For Otsego County beekeepers like John McCoy, fall is the sweetest time of the year – the honey harvest.

Beekeeper John McCoy prepares a frame from one of his 200 colonies of bees for the extractor. (Ian Austin/AllOTSEGO)
Beekeeper John McCoy prepares a frame from one of his 200 colonies of bees for the extractor.
(Ian Austin/AllOTSEGO)

McCoy, owner of McCoy’s Pure Raw Honey, overlooking Oneonta from Route 28, is in the middle of what the industry calls “extraction” – he collects over 2,000 frames from his nine beekeeping locations throughout Otsego County and culls the sweet nectar he built his business on.

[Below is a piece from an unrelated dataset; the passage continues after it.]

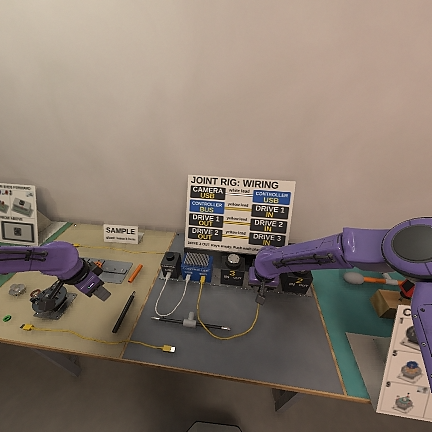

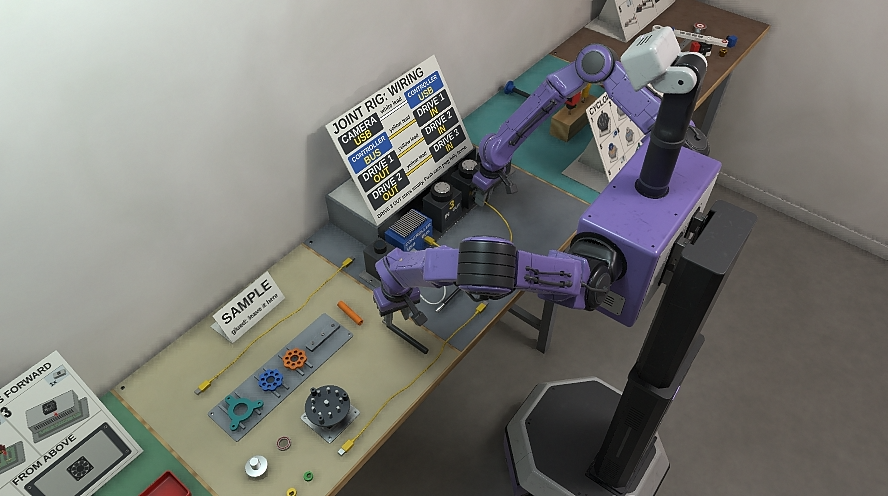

“This year, we’ve got a lot of goldenrod honey, mixed with a little of the knotwood,” he said as he placed the dripping frames in the extractor. Bees were buzzing everywhere. “It turns it dark, but it’s delicious honey.”

After the dripping frames are collected from the hives, McCoy puts them first into a machine designed to “uncap” the honey comb. “Bees seal each cell with wax,” he said. “This scrapes off all the wax.”

The wax is collected in a vat underneath, which is spun for up to two hours to separate out any additional honey. The wax is then sent to a plant where it is cleaned, processed and pressed into blocks, which McCoy sells to sealant, cosmetic and candle makers.

Now uncapped, the frames – dripping honey freely – are put into an extractor. “It’s like a Ferris Wheel,” said McCoy. “The extractor spins, and the honey comes flying out.”

Twenty-one frames can fit into the extractor at one time, with each extraction yielding up to 60 pounds of honey. The honey runs down into a sump tank, then is pumped through a filter into a larger bulk tank. From there, 55 gallon drums are filled and the honey is bottled and sold.

“When I was in junior high, I did a science fair project on bees,” he said. “I took that project to the Otsego County Fair and won $10, then went down to Montgomery Ward and bought my first hive.”

A printer by trade, he has turned an avocation into a business since he retired more than a decade ago.

In August, McCoy put up the summer honey, which comes from wildflowers, strawberries, raspberries and sweet clover. “You can’t tell the bees to go to just one flower,” he said. “They go wherever they like.”

But he admits that this year’s summer yield wasn’t as strong. “You can have the best, healthiest bees, but if the flowers aren’t producing, there’s nothing you can do. Mother Nature is in charge of all that.”

He lost a lot of bees in the particularly cold winter, and is concerned about the effect Genetically Modified seeds will have on future yields. “Monsanto has a lot of control over this,” he said. “And it’s not good for the bees – or for us.”

But the fall honey harvest has brought bounty. “We average about 10 tons of honey total.” he said.